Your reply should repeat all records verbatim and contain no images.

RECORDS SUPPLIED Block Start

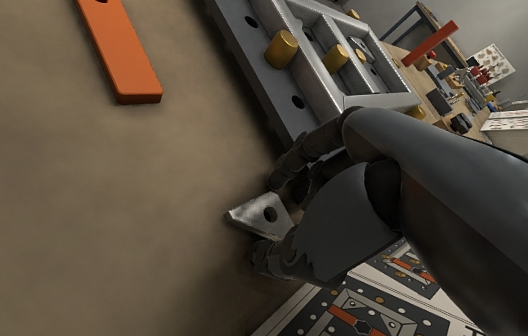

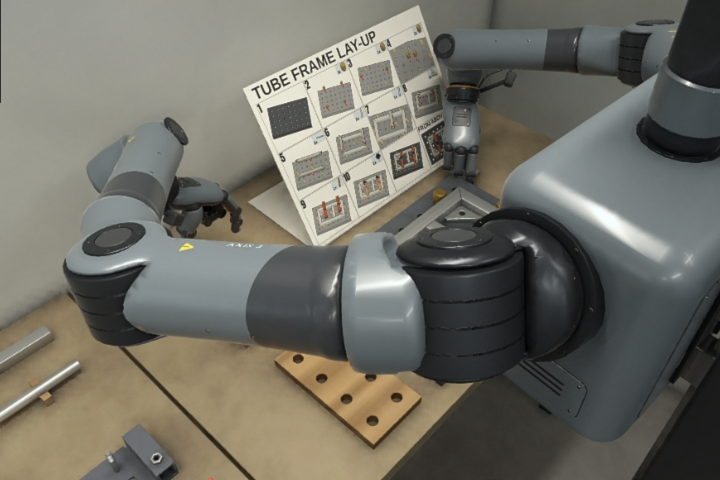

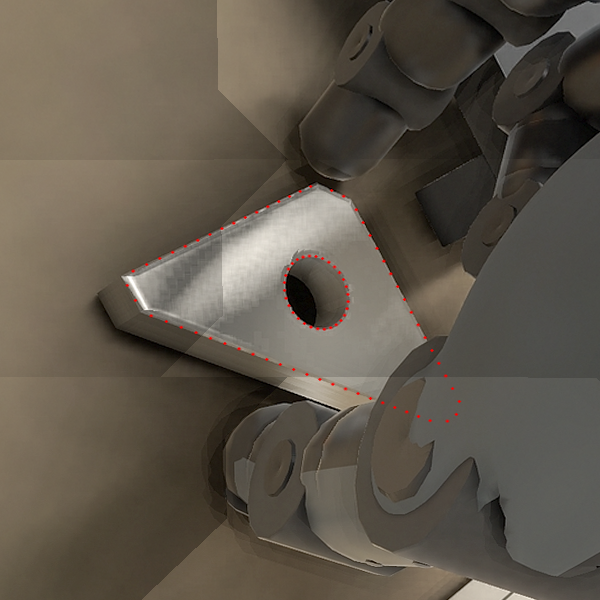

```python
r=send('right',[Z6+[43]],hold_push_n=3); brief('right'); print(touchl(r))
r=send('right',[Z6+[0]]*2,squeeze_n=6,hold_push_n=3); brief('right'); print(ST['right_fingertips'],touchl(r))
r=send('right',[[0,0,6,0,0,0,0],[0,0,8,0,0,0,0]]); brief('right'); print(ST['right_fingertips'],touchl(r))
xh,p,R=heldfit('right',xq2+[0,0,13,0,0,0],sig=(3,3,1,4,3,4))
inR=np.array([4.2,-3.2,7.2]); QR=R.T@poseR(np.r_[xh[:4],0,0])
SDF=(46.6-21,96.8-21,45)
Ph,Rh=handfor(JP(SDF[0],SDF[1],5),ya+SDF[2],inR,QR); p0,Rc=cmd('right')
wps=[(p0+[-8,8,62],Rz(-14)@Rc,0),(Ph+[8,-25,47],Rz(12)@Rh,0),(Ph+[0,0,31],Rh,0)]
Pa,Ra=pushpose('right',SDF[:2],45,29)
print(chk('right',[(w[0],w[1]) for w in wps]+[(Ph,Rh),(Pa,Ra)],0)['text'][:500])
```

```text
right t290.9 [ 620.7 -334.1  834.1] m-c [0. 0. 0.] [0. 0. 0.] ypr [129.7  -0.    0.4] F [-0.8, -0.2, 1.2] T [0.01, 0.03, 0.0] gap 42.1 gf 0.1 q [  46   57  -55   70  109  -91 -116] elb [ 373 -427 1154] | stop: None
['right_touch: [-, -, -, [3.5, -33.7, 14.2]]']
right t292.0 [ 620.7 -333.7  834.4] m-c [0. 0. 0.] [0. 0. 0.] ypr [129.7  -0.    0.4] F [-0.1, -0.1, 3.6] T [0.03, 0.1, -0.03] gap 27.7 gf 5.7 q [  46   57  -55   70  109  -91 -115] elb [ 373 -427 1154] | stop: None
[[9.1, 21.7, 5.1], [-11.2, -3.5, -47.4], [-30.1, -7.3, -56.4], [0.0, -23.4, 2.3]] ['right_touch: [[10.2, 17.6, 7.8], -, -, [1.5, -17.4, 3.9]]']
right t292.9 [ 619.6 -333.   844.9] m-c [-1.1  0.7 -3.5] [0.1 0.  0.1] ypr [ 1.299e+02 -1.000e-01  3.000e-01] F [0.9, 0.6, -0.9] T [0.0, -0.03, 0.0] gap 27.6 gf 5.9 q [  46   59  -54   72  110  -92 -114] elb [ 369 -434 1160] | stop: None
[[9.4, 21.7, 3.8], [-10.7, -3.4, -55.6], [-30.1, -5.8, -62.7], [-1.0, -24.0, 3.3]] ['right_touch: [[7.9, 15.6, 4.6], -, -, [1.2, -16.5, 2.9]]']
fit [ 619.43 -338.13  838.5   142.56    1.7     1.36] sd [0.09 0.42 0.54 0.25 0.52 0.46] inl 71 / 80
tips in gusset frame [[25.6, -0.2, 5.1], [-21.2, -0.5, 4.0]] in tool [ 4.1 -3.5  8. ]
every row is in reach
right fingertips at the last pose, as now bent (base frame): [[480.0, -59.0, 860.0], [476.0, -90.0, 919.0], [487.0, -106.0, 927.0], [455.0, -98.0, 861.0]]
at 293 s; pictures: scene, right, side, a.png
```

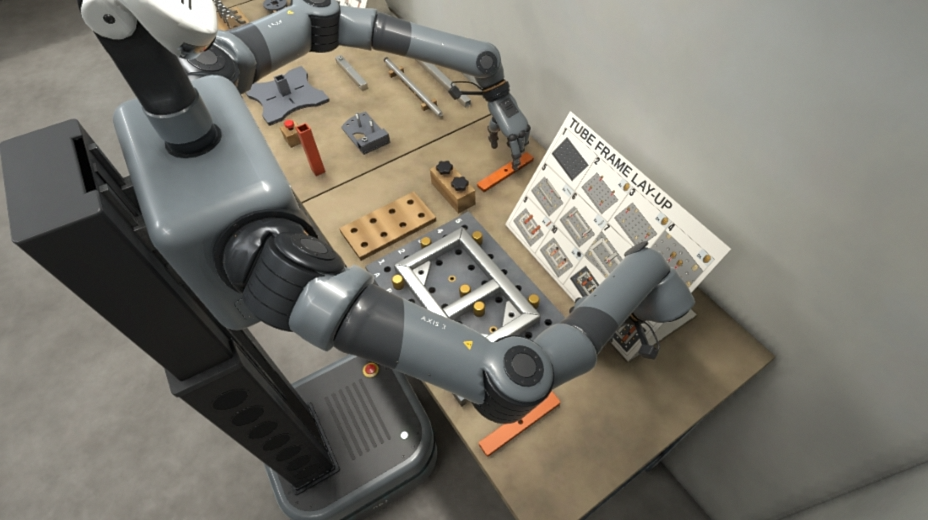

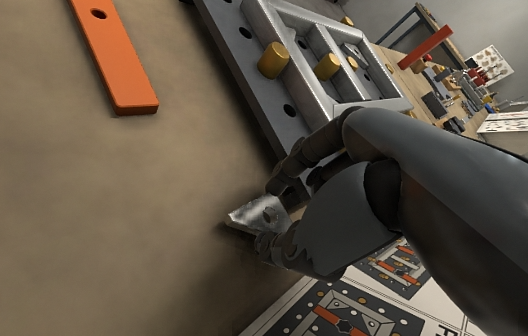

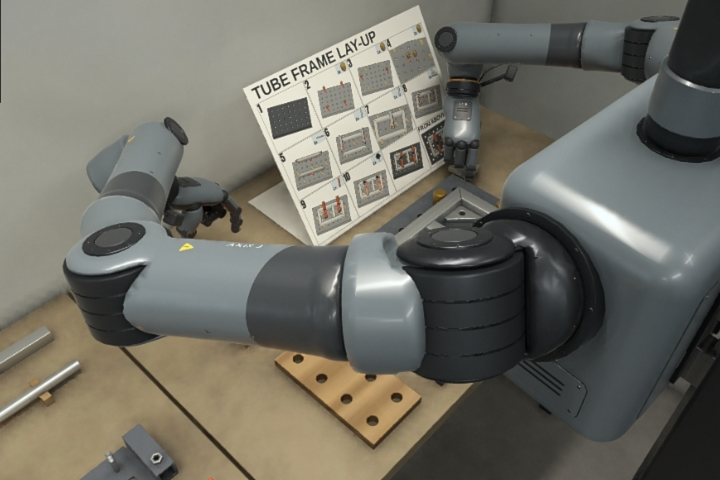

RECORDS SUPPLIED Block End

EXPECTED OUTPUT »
```python
r=send('right',[Z6+[43]],hold_push_n=3); brief('right'); print(touchl(r))
r=send('right',[Z6+[0]]*2,squeeze_n=6,hold_push_n=3); brief('right'); print(ST['right_fingertips'],touchl(r))
r=send('right',[[0,0,6,0,0,0,0],[0,0,8,0,0,0,0]]); brief('right'); print(ST['right_fingertips'],touchl(r))
xh,p,R=heldfit('right',xq2+[0,0,13,0,0,0],sig=(3,3,1,4,3,4))
inR=np.array([4.2,-3.2,7.2]); QR=R.T@poseR(np.r_[xh[:4],0,0])
SDF=(46.6-21,96.8-21,45)
Ph,Rh=handfor(JP(SDF[0],SDF[1],5),ya+SDF[2],inR,QR); p0,Rc=cmd('right')
wps=[(p0+[-8,8,62],Rz(-14)@Rc,0),(Ph+[8,-25,47],Rz(12)@Rh,0),(Ph+[0,0,31],Rh,0)]
Pa,Ra=pushpose('right',SDF[:2],45,29)
print(chk('right',[(w[0],w[1]) for w in wps]+[(Ph,Rh),(Pa,Ra)],0)['text'][:500])
```

```text
right t290.9 [ 620.7 -334.1  834.1] m-c [0. 0. 0.] [0. 0. 0.] ypr [129.7  -0.    0.4] F [-0.8, -0.2, 1.2] T [0.01, 0.03, 0.0] gap 42.1 gf 0.1 q [  46   57  -55   70  109  -91 -116] elb [ 373 -427 1154] | stop: None
['right_touch: [-, -, -, [3.5, -33.7, 14.2]]']
right t292.0 [ 620.7 -333.7  834.4] m-c [0. 0. 0.] [0. 0. 0.] ypr [129.7  -0.    0.4] F [-0.1, -0.1, 3.6] T [0.03, 0.1, -0.03] gap 27.7 gf 5.7 q [  46   57  -55   70  109  -91 -115] elb [ 373 -427 1154] | stop: None
[[9.1, 21.7, 5.1], [-11.2, -3.5, -47.4], [-30.1, -7.3, -56.4], [0.0, -23.4, 2.3]] ['right_touch: [[10.2, 17.6, 7.8], -, -, [1.5, -17.4, 3.9]]']
right t292.9 [ 619.6 -333.   844.9] m-c [-1.1  0.7 -3.5] [0.1 0.  0.1] ypr [ 1.299e+02 -1.000e-01  3.000e-01] F [0.9, 0.6, -0.9] T [0.0, -0.03, 0.0] gap 27.6 gf 5.9 q [  46   59  -54   72  110  -92 -114] elb [ 369 -434 1160] | stop: None
[[9.4, 21.7, 3.8], [-10.7, -3.4, -55.6], [-30.1, -5.8, -62.7], [-1.0, -24.0, 3.3]] ['right_touch: [[7.9, 15.6, 4.6], -, -, [1.2, -16.5, 2.9]]']
fit [ 619.43 -338.13  838.5   142.56    1.7     1.36] sd [0.09 0.42 0.54 0.25 0.52 0.46] inl 71 / 80
tips in gusset frame [[25.6, -0.2, 5.1], [-21.2, -0.5, 4.0]] in tool [ 4.1 -3.5  8. ]
every row is in reach
right fingertips at the last pose, as now bent (base frame): [[480.0, -59.0, 860.0], [476.0, -90.0, 919.0], [487.0, -106.0, 927.0], [455.0, -98.0, 861.0]]
at 293 s; pictures: scene, right, side, a.png
```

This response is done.